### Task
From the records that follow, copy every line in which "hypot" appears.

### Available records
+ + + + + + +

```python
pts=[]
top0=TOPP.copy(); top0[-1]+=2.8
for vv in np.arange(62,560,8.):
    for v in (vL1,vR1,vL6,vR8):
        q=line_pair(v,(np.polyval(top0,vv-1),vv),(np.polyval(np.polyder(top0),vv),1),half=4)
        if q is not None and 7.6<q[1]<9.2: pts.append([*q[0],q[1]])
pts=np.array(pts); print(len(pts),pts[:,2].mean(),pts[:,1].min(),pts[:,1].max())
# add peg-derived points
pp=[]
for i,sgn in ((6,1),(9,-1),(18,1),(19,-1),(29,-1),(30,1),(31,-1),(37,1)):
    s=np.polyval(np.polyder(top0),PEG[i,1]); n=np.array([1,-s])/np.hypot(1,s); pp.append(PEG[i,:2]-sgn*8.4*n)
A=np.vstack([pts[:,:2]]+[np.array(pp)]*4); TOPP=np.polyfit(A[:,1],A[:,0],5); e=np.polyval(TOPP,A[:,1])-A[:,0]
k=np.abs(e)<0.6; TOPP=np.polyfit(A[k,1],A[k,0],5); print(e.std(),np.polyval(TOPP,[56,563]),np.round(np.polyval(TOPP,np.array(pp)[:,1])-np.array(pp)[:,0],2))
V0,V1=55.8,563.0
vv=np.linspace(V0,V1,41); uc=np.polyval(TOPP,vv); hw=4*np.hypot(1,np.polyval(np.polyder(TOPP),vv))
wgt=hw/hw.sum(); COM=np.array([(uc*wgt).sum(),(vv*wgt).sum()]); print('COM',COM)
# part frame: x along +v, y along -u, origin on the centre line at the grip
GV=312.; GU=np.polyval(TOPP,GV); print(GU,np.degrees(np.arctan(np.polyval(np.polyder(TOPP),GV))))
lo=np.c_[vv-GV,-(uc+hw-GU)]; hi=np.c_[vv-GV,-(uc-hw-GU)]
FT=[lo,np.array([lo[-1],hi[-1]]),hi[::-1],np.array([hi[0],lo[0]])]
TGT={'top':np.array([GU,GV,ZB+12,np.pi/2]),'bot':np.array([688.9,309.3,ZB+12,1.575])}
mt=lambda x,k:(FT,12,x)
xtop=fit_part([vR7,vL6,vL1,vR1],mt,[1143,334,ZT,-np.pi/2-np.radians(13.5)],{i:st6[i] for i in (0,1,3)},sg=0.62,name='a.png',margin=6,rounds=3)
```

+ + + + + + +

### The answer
    s=np.polyval(np.polyder(top0),PEG[i,1]); n=np.array([1,-s])/np.hypot(1,s); pp.append(PEG[i,:2]-sgn*8.4*n)
vv=np.linspace(V0,V1,41); uc=np.polyval(TOPP,vv); hw=4*np.hypot(1,np.polyval(np.polyder(TOPP),vv))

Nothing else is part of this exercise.